È la bambina più preoccupata dei fumetti: tra radiogiornali e tv, il mondo va a rotoli di fronte ai suoi occhi, e non ci si può certo aspettare che lo salvino gli adulti. E tuttavia ha la sua età: fa i compiti e vuole le meringhe, e non può farsi mancare una partita ai cowboy con Miguelito, Felipe e la piccola Libertà. Nasceva sessant’anni fa, dalla penna del geniale fumettista argentino Quino – al secolo Joaquín Salvador Lavado Tejón (Mendoza, 1932-2020) – quell’universo di emozioni e pensieri che è Mafalda. Un po’ enfant terrible, un po’ Atlante che sorregge il mondo e le sue pene, la protagonista assoluta delle omonime strisce pubblicate dal 29 settembre del 1964 al 1973, e tradotte in tutto il mondo, ha cambiato per sempre il destino del fumetto.
Mafalda, che salverà il mondo (anche dagli adulti)

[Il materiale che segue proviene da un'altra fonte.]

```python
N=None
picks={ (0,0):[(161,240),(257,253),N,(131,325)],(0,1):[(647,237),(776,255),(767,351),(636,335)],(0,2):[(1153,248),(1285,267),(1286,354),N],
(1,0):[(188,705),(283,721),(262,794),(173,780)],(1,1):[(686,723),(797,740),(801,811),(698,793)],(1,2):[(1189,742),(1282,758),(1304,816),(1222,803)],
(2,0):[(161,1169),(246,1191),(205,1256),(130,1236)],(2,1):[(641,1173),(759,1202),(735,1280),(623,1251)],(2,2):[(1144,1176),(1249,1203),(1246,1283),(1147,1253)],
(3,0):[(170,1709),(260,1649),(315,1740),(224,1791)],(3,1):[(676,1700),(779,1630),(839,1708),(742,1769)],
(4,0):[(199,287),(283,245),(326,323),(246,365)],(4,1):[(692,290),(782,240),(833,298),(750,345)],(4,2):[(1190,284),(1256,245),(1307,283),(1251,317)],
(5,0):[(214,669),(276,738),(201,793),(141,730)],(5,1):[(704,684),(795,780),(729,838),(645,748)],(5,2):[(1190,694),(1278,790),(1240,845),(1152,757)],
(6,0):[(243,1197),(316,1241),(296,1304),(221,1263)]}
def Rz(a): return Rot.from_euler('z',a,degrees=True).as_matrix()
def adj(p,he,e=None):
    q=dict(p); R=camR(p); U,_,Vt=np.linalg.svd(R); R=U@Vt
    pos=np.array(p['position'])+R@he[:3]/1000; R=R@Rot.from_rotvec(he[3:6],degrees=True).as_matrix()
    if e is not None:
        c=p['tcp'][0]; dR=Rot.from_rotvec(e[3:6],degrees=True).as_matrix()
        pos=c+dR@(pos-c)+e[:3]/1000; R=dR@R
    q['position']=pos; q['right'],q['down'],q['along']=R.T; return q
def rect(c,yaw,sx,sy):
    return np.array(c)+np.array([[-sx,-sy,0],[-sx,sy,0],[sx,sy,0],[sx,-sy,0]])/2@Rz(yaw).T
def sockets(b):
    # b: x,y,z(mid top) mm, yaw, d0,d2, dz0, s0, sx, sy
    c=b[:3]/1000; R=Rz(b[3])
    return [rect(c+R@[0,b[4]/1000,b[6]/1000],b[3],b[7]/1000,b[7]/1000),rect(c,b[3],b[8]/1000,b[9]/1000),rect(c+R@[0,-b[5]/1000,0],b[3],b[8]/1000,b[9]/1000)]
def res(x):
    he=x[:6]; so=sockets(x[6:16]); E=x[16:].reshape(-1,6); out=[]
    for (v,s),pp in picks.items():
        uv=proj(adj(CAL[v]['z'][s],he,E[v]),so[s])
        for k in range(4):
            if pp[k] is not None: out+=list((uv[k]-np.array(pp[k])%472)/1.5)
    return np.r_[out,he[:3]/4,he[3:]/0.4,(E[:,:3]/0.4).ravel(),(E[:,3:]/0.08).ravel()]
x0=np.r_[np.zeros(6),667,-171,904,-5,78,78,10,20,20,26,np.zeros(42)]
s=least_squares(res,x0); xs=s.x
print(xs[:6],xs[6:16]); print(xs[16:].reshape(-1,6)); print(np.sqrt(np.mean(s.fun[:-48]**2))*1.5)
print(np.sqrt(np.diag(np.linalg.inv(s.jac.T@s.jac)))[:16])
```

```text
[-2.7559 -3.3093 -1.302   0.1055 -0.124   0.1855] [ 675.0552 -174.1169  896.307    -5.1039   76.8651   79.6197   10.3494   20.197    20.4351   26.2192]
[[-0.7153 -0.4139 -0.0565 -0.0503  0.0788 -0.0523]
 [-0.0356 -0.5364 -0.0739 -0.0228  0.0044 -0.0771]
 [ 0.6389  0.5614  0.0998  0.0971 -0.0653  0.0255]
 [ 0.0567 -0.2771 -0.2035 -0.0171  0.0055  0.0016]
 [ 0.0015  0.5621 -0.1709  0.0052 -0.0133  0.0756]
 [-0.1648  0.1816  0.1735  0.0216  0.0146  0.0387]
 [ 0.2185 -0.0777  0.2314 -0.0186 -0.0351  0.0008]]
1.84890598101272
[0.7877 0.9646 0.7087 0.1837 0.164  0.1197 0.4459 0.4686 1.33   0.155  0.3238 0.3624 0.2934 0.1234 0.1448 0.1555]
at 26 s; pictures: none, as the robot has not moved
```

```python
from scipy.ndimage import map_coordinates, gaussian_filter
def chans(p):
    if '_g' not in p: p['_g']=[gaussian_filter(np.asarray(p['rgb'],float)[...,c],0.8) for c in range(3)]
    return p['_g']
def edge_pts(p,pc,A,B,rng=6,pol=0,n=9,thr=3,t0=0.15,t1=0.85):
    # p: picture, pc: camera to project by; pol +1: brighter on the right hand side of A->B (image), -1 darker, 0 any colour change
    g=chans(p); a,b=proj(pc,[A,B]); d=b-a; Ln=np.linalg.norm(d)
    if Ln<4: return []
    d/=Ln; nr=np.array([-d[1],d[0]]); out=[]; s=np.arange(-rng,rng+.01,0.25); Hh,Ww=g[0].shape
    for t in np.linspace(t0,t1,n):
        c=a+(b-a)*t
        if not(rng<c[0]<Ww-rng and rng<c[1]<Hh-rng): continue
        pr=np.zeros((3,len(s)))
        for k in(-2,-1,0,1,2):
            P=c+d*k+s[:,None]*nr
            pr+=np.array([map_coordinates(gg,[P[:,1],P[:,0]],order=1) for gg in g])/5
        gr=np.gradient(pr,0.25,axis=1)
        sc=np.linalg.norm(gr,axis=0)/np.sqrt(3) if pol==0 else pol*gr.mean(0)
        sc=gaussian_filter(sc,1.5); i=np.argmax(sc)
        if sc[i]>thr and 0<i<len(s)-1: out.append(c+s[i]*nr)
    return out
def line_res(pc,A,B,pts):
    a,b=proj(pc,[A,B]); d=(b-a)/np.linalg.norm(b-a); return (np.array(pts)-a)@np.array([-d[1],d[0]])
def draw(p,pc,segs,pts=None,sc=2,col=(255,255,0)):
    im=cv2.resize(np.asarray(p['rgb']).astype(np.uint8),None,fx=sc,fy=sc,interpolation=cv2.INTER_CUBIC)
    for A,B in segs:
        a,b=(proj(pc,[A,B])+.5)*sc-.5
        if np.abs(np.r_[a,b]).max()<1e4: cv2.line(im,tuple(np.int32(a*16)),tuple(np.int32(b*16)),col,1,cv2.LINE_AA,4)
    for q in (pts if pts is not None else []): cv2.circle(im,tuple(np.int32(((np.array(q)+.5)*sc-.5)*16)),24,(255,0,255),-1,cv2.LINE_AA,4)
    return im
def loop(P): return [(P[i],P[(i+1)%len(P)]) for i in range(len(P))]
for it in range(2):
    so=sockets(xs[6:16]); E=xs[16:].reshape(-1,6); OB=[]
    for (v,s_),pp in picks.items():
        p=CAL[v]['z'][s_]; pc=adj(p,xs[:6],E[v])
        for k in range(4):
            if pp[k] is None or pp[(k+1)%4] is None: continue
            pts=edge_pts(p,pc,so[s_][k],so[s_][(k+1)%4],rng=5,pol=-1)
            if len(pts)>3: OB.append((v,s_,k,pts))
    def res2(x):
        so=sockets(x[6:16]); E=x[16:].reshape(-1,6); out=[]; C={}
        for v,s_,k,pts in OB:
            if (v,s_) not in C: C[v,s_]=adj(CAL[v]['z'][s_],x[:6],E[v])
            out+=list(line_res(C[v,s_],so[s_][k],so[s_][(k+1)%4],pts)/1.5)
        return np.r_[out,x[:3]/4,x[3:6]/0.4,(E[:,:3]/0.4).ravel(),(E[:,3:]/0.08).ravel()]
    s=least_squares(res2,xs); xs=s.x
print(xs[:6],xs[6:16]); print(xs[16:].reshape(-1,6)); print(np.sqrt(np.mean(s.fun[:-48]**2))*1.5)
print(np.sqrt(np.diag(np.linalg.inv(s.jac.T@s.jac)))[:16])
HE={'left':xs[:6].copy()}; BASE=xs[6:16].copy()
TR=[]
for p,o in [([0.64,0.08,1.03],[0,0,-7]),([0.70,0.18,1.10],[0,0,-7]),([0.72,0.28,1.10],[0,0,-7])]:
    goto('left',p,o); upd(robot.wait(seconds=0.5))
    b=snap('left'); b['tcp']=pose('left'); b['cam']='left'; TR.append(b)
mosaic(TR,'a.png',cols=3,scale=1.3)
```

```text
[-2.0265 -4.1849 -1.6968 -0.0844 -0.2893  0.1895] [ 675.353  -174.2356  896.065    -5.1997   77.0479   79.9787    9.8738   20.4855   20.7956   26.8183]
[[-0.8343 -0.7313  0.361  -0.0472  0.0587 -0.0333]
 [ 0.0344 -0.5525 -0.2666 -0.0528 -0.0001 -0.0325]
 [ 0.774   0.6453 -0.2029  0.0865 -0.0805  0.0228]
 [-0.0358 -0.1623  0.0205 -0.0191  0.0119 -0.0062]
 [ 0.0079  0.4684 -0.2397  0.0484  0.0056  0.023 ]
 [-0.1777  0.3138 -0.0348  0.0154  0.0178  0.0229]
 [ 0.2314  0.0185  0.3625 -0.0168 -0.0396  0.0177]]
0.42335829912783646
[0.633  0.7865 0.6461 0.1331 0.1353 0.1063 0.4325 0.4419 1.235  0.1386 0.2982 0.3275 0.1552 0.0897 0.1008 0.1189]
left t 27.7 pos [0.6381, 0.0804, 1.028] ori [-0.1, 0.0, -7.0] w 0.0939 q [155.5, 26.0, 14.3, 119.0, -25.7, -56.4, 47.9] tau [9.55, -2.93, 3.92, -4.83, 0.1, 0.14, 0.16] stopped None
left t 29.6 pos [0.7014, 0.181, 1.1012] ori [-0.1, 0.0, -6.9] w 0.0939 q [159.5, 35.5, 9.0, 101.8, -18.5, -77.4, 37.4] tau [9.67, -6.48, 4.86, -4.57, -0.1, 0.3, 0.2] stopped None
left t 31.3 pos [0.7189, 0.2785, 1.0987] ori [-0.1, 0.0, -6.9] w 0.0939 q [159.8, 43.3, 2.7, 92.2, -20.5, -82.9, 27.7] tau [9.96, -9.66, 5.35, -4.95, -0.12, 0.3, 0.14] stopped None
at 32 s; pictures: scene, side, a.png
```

“Mamma, perché ci sono i poveri?”. Tenerezza e cinismo, ingenuità bambina e realismo adulto: Mafalda è piccola e grande insieme, radicalmente pacifista (“in guerra con chi non vuole la pace”) e allo stesso tempo spensierata e leggera. Chiede sì al padre di spiegarle il Vietnam, dichiaratamente antifascista e indignata dalla violenza, ma tiene ben salda nella mano la sua pistola giocattolo: è la lezione della televisione, che davvero entra in casa delle persone e cambia l’accesso al mondo e il modo in cui se ne parla. E Mafalda impara presto, prestissimo: ha dopotutto solamente sei anni, una tartaruga chiamata Burocrazia e in testa, sotto il suo iconico frangettone corvino, ha sempre una canzone dei Beatles. Leggendo le sue avventure, e le sue osservazioni filosofiche, ancora oggi non è difficile intuire perché sia diventata la capofila di una generazione.
L’Argentina degli Anni Sessanta nelle strisce di Quino
E intanto si svolge, sotto gli occhi del lettore, un momento storico unico, quell’Argentina degli Anni Sessanta che inizia a stare bene, che vuole stare bene, ma che fa ancora fatica: l’utilitaria è una spesa grossa per la famiglia, i bambini in difficoltà cancellano gli errori con la suola delle scarpe, le case piccole sembrano fatte apparire più grandi gridandoci dentro, e dare ai propri figli “il fratellino” è una decisione importante e rara. E con il cambiare del clima politico, con il suo inasprirsi, c’è tutto l’inizio di quella tragedia argentina che si sarebbe consumata di lì a poco: Susanita, Felipe e Nando si uniscono in una striscia a Mafalda per chiedere a un’infermiera la “vaccinazione contro il dispotismo”.
Quino, il papà di Mafalda
Non che Quino stesso non abbia fatto fatica: avvicinato all’illustrazione dallo zio omonimo, perse la madre molto presto e, appena iscritto alla Scuola di Belle Arti di Mendoza, dovette abbandonare gli studi per l’improvvisa morte del padre. Solo, si dedicò completamente ai fumetti nel suo piccolo appartamento di Buenos Aires, cominciando dalle illustrazioni per le réclame e pubblicando poi strisce su diversi magazine. Così, tra le pubblicità e la satira, comparve Mafalda: è per la Mansfield, linea di un’azienda di elettrodomestici, che creò (per assonanza) il leggendario personaggio. La campagna non fu mai realizzata, ma arrivò prima sull’inserto Gregorio di Leoplán, poi su Primera Plana, il cui direttore era un amico di Quino, e quindi su El Mundo. Poi, la fama: Mafalda diventò il personaggio di lingua spagnola più famoso al mondo.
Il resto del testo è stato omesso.